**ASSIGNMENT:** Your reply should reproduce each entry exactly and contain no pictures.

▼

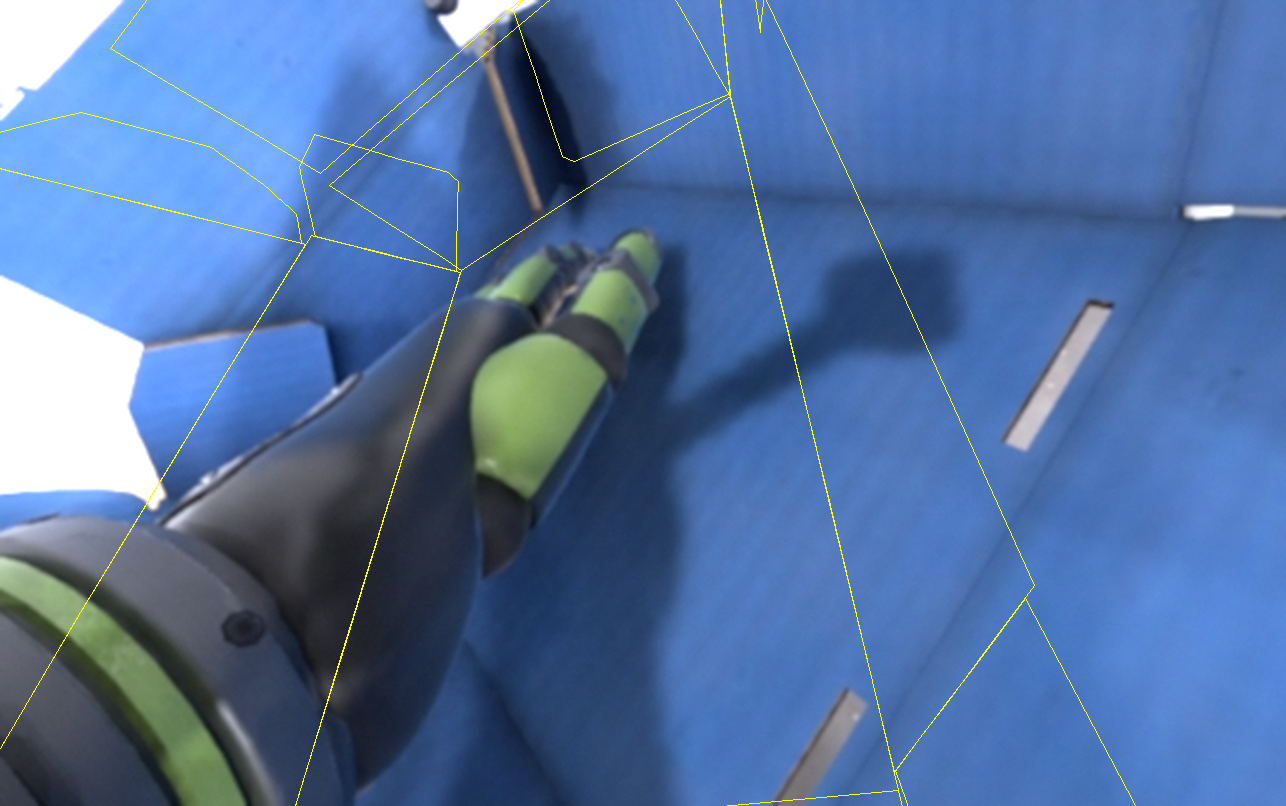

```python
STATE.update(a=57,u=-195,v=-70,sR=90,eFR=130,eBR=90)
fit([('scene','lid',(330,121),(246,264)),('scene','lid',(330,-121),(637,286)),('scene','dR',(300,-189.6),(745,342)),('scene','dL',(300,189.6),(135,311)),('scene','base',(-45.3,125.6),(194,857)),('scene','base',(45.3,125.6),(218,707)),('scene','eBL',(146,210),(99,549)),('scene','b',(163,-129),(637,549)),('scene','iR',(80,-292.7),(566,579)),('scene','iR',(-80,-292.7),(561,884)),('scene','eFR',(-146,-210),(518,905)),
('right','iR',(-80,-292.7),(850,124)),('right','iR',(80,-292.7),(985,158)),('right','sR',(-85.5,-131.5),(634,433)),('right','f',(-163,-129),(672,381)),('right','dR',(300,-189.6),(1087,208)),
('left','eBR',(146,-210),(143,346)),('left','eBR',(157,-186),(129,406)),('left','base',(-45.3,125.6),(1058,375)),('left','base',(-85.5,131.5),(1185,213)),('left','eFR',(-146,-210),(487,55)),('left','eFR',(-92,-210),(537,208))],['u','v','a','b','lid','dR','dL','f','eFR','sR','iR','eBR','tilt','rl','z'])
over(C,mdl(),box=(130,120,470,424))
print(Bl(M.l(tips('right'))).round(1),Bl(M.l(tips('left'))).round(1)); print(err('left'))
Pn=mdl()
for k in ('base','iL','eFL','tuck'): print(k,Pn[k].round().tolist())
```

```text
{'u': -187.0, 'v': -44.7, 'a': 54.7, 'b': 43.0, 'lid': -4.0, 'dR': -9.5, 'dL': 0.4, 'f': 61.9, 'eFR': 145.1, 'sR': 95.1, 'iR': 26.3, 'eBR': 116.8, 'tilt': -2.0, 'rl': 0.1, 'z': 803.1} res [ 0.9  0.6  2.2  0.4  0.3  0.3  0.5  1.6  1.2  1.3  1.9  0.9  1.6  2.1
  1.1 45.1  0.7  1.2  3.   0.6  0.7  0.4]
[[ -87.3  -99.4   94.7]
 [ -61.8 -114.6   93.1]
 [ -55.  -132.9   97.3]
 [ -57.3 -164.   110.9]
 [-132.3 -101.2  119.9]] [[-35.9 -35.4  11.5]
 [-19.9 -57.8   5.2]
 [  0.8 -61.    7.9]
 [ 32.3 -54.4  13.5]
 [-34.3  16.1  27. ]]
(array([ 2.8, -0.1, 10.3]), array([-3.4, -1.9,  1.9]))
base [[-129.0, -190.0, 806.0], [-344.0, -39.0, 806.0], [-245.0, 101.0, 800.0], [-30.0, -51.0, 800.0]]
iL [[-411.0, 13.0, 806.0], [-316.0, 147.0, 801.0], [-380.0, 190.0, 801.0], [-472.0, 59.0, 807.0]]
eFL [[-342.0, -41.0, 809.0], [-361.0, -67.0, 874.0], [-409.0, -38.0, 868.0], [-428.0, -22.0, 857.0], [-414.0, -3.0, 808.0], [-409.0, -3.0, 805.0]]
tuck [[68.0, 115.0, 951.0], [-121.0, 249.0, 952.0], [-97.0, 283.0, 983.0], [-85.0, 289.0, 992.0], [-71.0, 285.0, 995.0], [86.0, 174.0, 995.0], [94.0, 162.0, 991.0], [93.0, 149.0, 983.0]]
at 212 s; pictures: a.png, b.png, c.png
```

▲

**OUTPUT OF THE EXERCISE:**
```python
STATE.update(a=57,u=-195,v=-70,sR=90,eFR=130,eBR=90)
fit([('scene','lid',(330,121),(246,264)),('scene','lid',(330,-121),(637,286)),('scene','dR',(300,-189.6),(745,342)),('scene','dL',(300,189.6),(135,311)),('scene','base',(-45.3,125.6),(194,857)),('scene','base',(45.3,125.6),(218,707)),('scene','eBL',(146,210),(99,549)),('scene','b',(163,-129),(637,549)),('scene','iR',(80,-292.7),(566,579)),('scene','iR',(-80,-292.7),(561,884)),('scene','eFR',(-146,-210),(518,905)),
('right','iR',(-80,-292.7),(850,124)),('right','iR',(80,-292.7),(985,158)),('right','sR',(-85.5,-131.5),(634,433)),('right','f',(-163,-129),(672,381)),('right','dR',(300,-189.6),(1087,208)),
('left','eBR',(146,-210),(143,346)),('left','eBR',(157,-186),(129,406)),('left','base',(-45.3,125.6),(1058,375)),('left','base',(-85.5,131.5),(1185,213)),('left','eFR',(-146,-210),(487,55)),('left','eFR',(-92,-210),(537,208))],['u','v','a','b','lid','dR','dL','f','eFR','sR','iR','eBR','tilt','rl','z'])
over(C,mdl(),box=(130,120,470,424))
print(Bl(M.l(tips('right'))).round(1),Bl(M.l(tips('left'))).round(1)); print(err('left'))
Pn=mdl()
for k in ('base','iL','eFL','tuck'): print(k,Pn[k].round().tolist())
```

```text
{'u': -187.0, 'v': -44.7, 'a': 54.7, 'b': 43.0, 'lid': -4.0, 'dR': -9.5, 'dL': 0.4, 'f': 61.9, 'eFR': 145.1, 'sR': 95.1, 'iR': 26.3, 'eBR': 116.8, 'tilt': -2.0, 'rl': 0.1, 'z': 803.1} res [ 0.9  0.6  2.2  0.4  0.3  0.3  0.5  1.6  1.2  1.3  1.9  0.9  1.6  2.1
  1.1 45.1  0.7  1.2  3.   0.6  0.7  0.4]
[[ -87.3  -99.4   94.7]
 [ -61.8 -114.6   93.1]
 [ -55.  -132.9   97.3]
 [ -57.3 -164.   110.9]
 [-132.3 -101.2  119.9]] [[-35.9 -35.4  11.5]
 [-19.9 -57.8   5.2]
 [  0.8 -61.    7.9]
 [ 32.3 -54.4  13.5]
 [-34.3  16.1  27. ]]
(array([ 2.8, -0.1, 10.3]), array([-3.4, -1.9,  1.9]))
base [[-129.0, -190.0, 806.0], [-344.0, -39.0, 806.0], [-245.0, 101.0, 800.0], [-30.0, -51.0, 800.0]]
iL [[-411.0, 13.0, 806.0], [-316.0, 147.0, 801.0], [-380.0, 190.0, 801.0], [-472.0, 59.0, 807.0]]
eFL [[-342.0, -41.0, 809.0], [-361.0, -67.0, 874.0], [-409.0, -38.0, 868.0], [-428.0, -22.0, 857.0], [-414.0, -3.0, 808.0], [-409.0, -3.0, 805.0]]
tuck [[68.0, 115.0, 951.0], [-121.0, 249.0, 952.0], [-97.0, 283.0, 983.0], [-85.0, 289.0, 992.0], [-71.0, 285.0, 995.0], [86.0, 174.0, 995.0], [94.0, 162.0, 991.0], [93.0, 149.0, 983.0]]
at 212 s; pictures: a.png, b.png, c.png
```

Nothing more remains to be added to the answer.